My role models in the 70s were Battle of Britain fighter pilots, the ‘Guinea Pigs’ of McIndoe’s making. How I would have loved a Katie figure!
I wish her well too with her fund-raising for the new rehabilitation clinic modelled on the one she attended in France with full-on hydrotherapy, scar massaging and much else plus, of course, an atmosphere of acceptance and restoration for the burns survivors who attend it. And I look forward to working out how Changing Faces can support and work with her and her team.
What lessons are there from all this, 40 years on?

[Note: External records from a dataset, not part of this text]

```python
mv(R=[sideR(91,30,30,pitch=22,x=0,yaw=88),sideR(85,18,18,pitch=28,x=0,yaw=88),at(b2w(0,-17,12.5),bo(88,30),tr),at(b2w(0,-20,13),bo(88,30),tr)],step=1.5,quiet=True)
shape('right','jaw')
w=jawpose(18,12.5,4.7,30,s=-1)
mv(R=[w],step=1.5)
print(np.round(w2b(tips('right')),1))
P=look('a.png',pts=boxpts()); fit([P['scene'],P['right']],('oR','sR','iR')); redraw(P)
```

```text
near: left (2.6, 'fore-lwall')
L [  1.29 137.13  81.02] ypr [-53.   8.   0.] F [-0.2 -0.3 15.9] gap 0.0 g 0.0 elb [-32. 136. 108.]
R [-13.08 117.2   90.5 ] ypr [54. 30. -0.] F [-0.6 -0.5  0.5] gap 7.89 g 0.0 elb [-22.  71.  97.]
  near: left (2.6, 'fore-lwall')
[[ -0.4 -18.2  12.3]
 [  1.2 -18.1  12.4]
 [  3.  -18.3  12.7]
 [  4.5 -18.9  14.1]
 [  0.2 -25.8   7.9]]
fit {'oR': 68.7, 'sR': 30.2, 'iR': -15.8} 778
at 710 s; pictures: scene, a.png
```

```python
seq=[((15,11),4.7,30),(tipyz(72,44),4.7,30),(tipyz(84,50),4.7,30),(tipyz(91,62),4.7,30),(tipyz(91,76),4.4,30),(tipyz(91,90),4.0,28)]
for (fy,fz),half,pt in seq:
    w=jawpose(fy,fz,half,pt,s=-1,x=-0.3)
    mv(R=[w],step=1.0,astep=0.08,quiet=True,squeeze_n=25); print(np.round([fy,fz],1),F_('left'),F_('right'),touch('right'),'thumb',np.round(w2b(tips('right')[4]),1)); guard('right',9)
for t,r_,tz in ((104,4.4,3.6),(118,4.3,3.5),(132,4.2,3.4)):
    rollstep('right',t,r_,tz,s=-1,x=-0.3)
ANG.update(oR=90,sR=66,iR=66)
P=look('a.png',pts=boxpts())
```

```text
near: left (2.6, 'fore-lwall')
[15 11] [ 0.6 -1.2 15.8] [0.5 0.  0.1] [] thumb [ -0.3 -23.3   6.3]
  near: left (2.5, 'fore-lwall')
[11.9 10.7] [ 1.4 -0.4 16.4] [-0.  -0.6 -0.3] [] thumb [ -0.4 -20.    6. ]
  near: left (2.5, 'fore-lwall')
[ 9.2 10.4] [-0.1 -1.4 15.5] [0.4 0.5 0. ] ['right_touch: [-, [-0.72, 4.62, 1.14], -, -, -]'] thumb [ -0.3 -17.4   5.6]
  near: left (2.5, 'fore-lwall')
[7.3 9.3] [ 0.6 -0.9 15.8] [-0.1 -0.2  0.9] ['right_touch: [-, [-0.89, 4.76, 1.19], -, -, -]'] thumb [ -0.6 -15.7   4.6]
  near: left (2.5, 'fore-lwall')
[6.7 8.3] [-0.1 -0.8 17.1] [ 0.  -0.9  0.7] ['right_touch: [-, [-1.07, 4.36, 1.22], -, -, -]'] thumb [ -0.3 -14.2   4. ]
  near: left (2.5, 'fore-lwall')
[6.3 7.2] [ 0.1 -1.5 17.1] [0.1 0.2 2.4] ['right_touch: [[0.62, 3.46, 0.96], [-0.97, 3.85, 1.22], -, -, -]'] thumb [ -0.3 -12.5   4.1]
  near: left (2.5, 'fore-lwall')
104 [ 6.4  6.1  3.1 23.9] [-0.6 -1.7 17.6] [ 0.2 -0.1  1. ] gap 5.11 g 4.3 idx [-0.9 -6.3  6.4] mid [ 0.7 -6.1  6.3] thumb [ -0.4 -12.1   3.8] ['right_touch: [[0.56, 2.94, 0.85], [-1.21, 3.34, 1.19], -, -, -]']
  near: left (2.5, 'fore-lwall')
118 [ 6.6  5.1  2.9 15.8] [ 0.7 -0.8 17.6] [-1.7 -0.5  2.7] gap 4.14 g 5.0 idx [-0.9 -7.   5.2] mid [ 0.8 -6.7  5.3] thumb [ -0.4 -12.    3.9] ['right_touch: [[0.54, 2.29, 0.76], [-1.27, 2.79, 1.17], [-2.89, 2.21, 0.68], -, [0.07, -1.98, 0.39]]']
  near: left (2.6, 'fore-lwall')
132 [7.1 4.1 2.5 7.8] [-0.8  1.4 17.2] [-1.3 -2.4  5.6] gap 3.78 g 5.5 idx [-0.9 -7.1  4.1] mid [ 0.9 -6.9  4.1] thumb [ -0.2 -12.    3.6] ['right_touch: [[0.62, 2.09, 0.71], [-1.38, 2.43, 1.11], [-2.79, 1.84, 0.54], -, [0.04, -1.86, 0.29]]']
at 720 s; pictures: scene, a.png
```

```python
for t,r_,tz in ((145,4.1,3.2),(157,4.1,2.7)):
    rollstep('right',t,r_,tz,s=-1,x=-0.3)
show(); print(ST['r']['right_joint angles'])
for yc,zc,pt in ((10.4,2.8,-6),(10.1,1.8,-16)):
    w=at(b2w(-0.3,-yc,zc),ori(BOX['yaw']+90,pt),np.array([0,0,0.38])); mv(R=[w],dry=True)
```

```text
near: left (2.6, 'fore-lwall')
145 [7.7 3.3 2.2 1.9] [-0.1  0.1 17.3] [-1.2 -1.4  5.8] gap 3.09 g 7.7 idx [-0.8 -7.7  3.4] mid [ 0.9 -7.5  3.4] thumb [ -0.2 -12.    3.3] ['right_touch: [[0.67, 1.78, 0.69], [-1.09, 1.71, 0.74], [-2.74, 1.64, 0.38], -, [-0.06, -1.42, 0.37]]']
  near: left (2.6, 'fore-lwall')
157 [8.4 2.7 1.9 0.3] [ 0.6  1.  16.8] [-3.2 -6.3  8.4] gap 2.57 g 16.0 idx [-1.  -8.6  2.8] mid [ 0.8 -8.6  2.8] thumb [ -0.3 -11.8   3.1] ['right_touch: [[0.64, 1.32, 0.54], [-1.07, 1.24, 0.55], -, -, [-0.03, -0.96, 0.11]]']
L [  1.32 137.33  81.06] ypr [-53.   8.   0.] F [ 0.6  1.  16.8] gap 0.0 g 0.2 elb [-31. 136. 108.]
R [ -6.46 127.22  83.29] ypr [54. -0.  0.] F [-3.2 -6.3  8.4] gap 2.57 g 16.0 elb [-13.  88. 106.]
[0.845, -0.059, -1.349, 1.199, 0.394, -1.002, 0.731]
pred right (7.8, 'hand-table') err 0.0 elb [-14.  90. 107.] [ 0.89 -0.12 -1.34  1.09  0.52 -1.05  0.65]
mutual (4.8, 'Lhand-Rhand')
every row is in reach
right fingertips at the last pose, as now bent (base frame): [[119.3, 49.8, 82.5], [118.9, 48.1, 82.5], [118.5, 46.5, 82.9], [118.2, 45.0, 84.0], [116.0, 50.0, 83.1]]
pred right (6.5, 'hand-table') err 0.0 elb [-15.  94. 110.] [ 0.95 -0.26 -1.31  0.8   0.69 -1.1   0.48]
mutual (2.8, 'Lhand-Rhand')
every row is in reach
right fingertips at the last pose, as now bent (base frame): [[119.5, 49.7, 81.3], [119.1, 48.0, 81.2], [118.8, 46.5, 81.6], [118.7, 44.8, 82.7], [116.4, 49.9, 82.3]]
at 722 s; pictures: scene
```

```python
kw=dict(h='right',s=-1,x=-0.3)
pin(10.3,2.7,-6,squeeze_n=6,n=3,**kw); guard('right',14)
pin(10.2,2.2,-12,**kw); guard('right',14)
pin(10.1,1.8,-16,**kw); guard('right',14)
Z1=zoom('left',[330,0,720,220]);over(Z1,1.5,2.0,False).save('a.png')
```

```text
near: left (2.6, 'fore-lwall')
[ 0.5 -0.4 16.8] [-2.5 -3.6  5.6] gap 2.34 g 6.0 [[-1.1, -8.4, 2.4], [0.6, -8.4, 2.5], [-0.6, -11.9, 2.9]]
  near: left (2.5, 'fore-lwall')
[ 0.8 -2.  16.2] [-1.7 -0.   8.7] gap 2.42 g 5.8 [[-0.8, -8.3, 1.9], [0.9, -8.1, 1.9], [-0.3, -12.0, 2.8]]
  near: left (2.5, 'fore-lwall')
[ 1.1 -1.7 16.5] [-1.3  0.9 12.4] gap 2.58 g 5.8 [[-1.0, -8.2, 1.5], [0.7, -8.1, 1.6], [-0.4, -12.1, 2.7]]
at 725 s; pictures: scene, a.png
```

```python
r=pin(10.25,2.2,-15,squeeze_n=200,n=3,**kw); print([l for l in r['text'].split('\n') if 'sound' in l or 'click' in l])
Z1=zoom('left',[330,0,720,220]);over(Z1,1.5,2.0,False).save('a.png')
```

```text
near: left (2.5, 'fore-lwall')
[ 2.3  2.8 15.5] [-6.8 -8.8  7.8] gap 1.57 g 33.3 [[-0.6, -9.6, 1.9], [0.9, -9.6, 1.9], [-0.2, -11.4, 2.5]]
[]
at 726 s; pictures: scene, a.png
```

First, I discovered – and Katie’s quiet praise for her psychologist confirms she has too – that adjusting to living with a facial or body disfigurement of any sort, whether from birth, trauma, cancer, paralysis or skin condition requires a whole raft of support and help. I had no psychologist and I hugely admire Katie’s but there are very few in NHS settings supporting with patients with disfigurements outside the burn care and cleft lip and palate services.
So the psycho-social help and empowerment which Changing Faces provides and advocates for to be routinely provided in the NHS is just as important – some would say, even more important than – the vital reconstructive surgery and physical therapies people need.
Much of my work over the last 19 years with Changing Faces has been dedicated to creating a psycho-social package that is as effective as it possibly can be.
There is much more on our website about what we offer but in a nutshell, that package enables people who are unhappy with the way they look to find sensitive, constructive, practical help.
So if they feel as if they have no control over their condition and its treatment, we help them to ask the right questions and get control.
If they cannot see any future, no chance of a relationship or a good job, we help them challenge those beliefs and meet others who have found happiness and success – it is possible.
If they want to express and resolve their feelings of sadness, grief, loss of identity and sexuality, we give them that chance.
If they want to meet others who are going through similar challenges, we arrange workshops and events…
And crucially, if they are tired of the unwanted attention or self-conscious about their looks, we enable them to develop new social skills to deal with that and meet new friends and much more!
Our professional team here at Changing Faces is helping hundreds of people and families every year do this adjusting successfully and we need to make it much more available in the future.
Secondly, more personally, I believe in hope… or perhaps as an old guru of mine, Harry Williams named his book back in 1972 in ‘true resurrection’. Out of the deepest adversity with all its losses and grief can emerge, very gently and uncertainly like the little spring shoots and flowers emerging in the parks and my garden, tiny shoots of new life.
That’s what I found, nurtured by my family, the lovely hospital staff who cared for me and my friends – and I offer a little prayer of hope for all those whose lives appear wrecked by this week’s events…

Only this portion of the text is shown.